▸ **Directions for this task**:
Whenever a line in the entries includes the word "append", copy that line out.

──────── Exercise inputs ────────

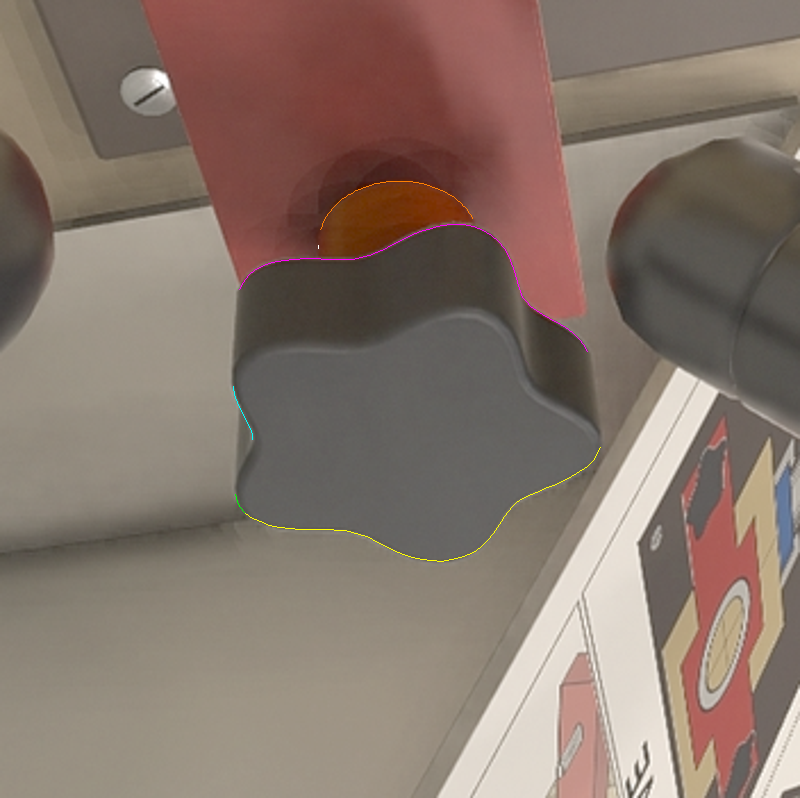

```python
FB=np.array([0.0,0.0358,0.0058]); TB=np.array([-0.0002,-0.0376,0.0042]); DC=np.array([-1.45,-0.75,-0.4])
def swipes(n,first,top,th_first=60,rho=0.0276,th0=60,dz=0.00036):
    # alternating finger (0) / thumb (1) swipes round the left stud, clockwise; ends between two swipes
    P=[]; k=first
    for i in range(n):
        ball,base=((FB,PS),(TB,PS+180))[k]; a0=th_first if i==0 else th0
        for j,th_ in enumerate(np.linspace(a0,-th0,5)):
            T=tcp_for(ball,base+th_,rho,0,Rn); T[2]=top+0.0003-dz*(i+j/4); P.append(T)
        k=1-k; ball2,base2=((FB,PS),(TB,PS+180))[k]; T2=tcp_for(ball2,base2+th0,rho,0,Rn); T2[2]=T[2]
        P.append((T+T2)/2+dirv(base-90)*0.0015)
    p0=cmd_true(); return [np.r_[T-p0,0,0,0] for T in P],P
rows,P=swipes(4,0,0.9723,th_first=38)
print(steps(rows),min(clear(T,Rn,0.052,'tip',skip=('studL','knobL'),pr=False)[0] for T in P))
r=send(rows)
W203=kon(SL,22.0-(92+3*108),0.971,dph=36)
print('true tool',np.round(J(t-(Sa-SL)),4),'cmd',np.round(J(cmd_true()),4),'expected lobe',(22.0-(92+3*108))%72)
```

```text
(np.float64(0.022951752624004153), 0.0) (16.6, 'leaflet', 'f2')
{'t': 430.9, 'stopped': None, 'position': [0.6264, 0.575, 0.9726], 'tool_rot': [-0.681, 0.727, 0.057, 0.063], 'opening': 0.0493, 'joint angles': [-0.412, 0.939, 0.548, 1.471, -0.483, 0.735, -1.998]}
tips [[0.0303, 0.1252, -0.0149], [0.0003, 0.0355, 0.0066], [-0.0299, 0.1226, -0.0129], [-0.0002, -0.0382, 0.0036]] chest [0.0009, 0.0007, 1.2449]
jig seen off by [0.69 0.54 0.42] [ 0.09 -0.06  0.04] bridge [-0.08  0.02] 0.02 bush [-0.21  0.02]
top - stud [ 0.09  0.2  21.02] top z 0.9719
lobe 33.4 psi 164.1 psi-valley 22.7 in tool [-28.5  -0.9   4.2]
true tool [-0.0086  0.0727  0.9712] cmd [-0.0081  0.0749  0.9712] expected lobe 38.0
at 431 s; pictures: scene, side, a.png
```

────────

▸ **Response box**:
            T=tcp_for(ball,base+th_,rho,0,Rn); T[2]=top+0.0003-dz*(i+j/4); P.append(T)
        P.append((T+T2)/2+dirv(base-90)*0.0015)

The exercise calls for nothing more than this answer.